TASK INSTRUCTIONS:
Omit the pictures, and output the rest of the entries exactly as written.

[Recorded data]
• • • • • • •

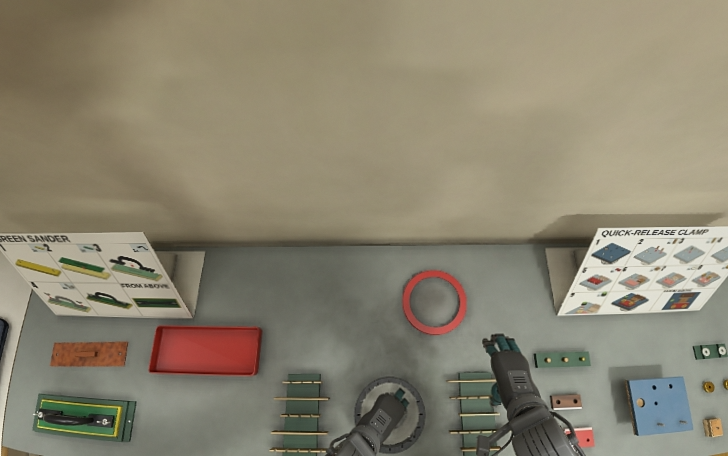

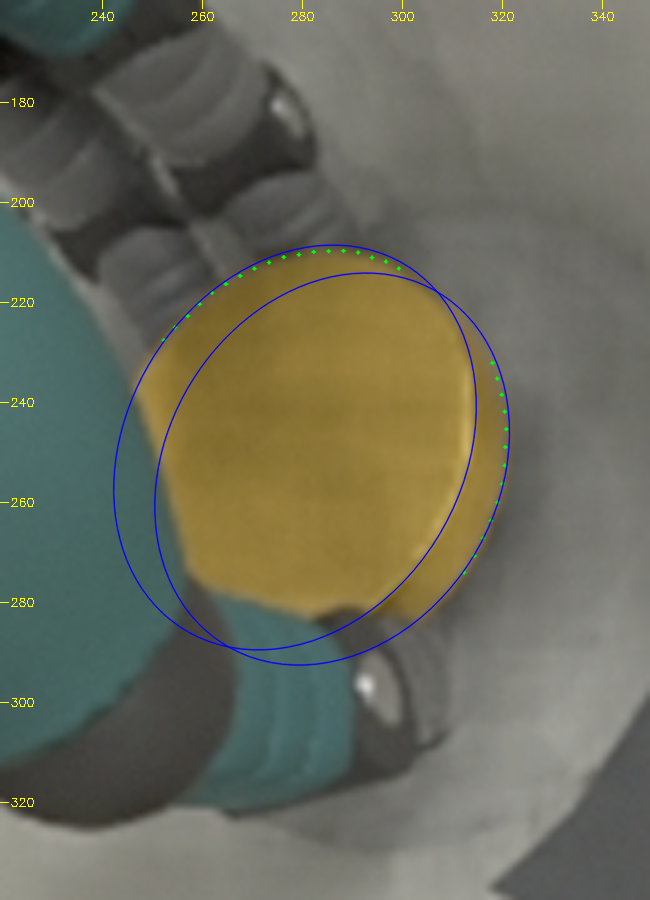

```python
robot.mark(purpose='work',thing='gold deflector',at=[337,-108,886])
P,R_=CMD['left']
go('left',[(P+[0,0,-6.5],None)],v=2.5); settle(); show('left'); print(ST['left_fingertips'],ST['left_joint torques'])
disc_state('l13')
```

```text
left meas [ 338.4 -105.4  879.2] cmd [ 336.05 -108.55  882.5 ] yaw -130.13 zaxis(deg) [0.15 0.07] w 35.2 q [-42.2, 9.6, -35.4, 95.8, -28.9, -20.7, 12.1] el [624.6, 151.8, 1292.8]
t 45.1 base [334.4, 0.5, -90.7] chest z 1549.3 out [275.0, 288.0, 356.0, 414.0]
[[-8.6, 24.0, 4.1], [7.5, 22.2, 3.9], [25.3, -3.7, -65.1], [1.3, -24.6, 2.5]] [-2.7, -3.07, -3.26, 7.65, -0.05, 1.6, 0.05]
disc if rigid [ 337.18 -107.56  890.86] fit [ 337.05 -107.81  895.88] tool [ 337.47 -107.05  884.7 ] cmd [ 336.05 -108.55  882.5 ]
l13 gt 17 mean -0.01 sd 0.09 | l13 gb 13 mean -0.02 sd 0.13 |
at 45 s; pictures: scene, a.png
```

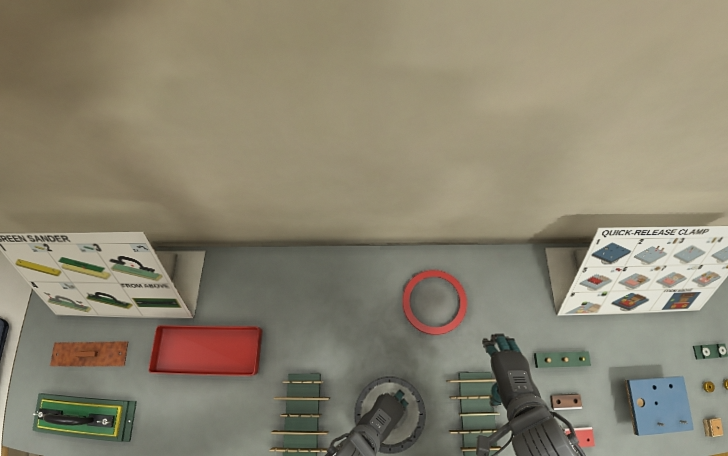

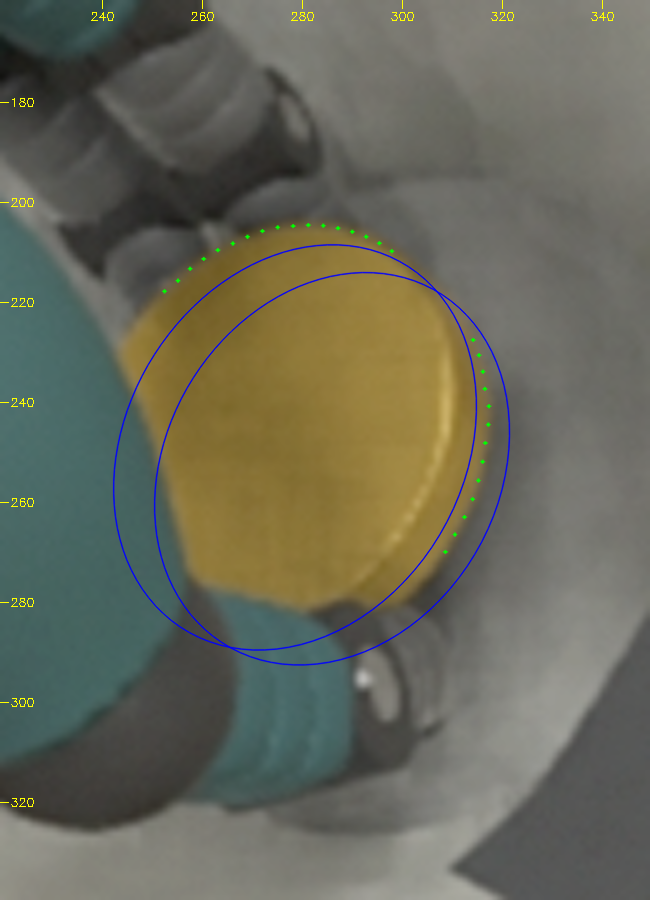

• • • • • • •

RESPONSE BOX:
```python
robot.mark(purpose='work',thing='gold deflector',at=[337,-108,886])
P,R_=CMD['left']
go('left',[(P+[0,0,-6.5],None)],v=2.5); settle(); show('left'); print(ST['left_fingertips'],ST['left_joint torques'])
disc_state('l13')
```

```text
left meas [ 338.4 -105.4  879.2] cmd [ 336.05 -108.55  882.5 ] yaw -130.13 zaxis(deg) [0.15 0.07] w 35.2 q [-42.2, 9.6, -35.4, 95.8, -28.9, -20.7, 12.1] el [624.6, 151.8, 1292.8]
t 45.1 base [334.4, 0.5, -90.7] chest z 1549.3 out [275.0, 288.0, 356.0, 414.0]
[[-8.6, 24.0, 4.1], [7.5, 22.2, 3.9], [25.3, -3.7, -65.1], [1.3, -24.6, 2.5]] [-2.7, -3.07, -3.26, 7.65, -0.05, 1.6, 0.05]
disc if rigid [ 337.18 -107.56  890.86] fit [ 337.05 -107.81  895.88] tool [ 337.47 -107.05  884.7 ] cmd [ 336.05 -108.55  882.5 ]
l13 gt 17 mean -0.01 sd 0.09 | l13 gb 13 mean -0.02 sd 0.13 |
at 45 s; pictures: scene, a.png
```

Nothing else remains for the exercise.